Building on the prior meetings "Self, Sense of Self, Self-Image" (Oct. 25), "The Moral Traveler: Value and Virtue" (Sept. 6), and last time (Nov. 1), let us continue exploring the basic problem of the moral traveler in choosing and deciding.

  1. What is the nature of choice? (Sept. 6)
  2. Why do you do this rather than that? (Oct. 25)
  3. Who gets to decide? (Nov. 1)
  4. How do you decide which choice of doing to do?

How indeed does anyone go about making a decision?

For example, you are attending a meeting now (perhaps not this meeting). Could you have chosen otherwise? What choices before you did you have for your deliberation? Did you choose, or did it just happen? Was it a necessary decision?

A short summary of the previous meeting is available for your review. So feel free to RSVP even if you didn't get to attend the previous one.

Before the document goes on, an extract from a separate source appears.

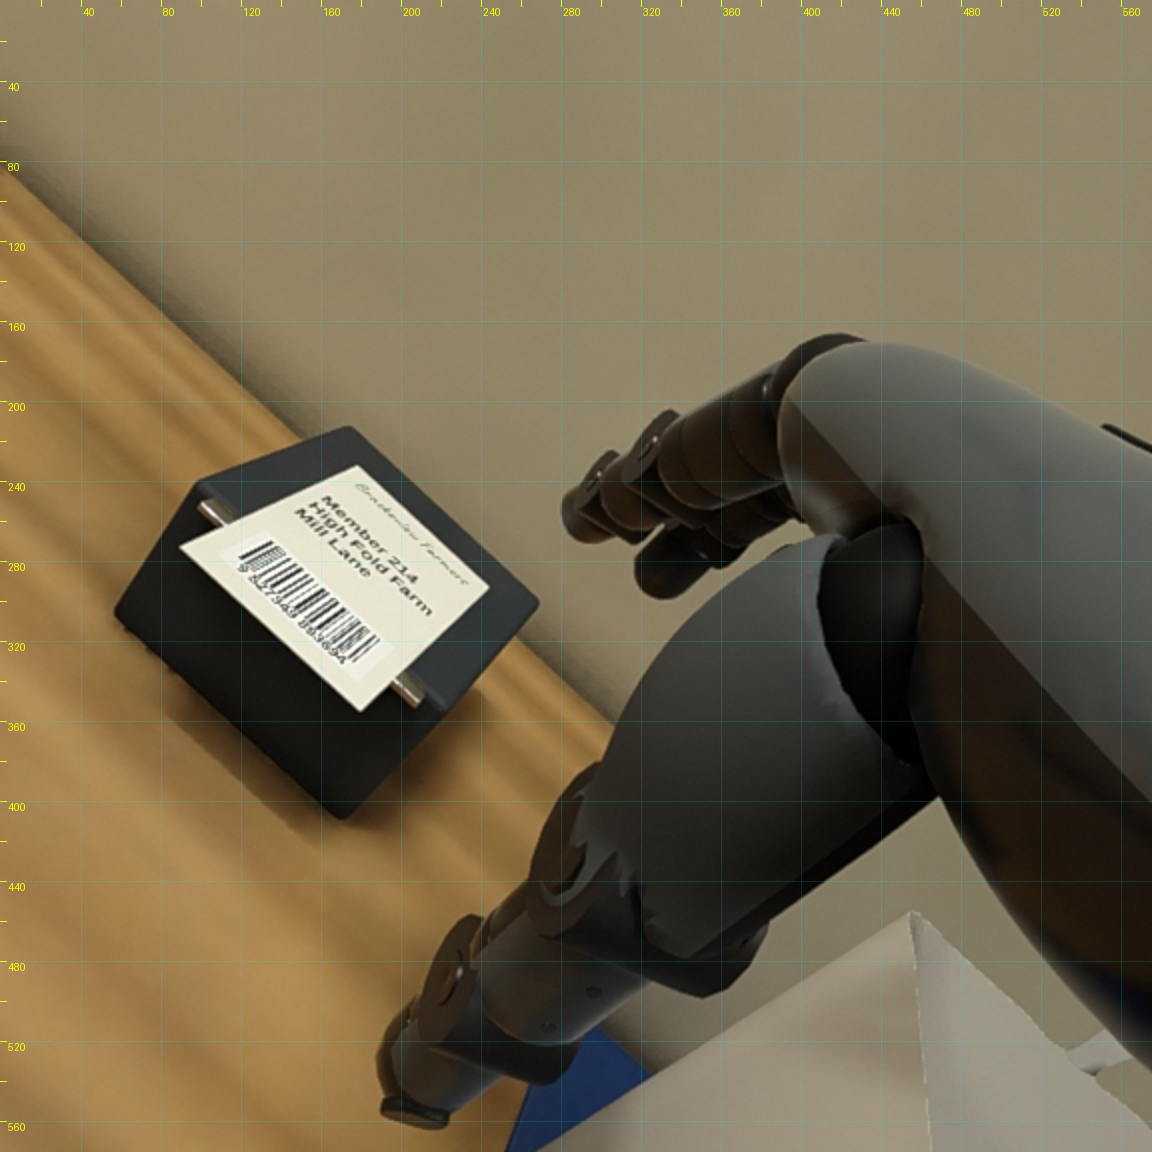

Update--Saturday, Nov. 3, 6:00 p.m.:

As material for further analysis, given the metaethical ideas we have been discussing, I am forwarding a terrific suggestion from Patricia that we all watch the documentary film, Happy (2011, IMDb), by Roko Belic, before this meeting.

What do you think of it? What do you think of the theory of values presented from 28:10 and on? Do you agree, or do you challenge it? Post your questions and comments here or bring them to the meeting. We'll append this topic to the agenda.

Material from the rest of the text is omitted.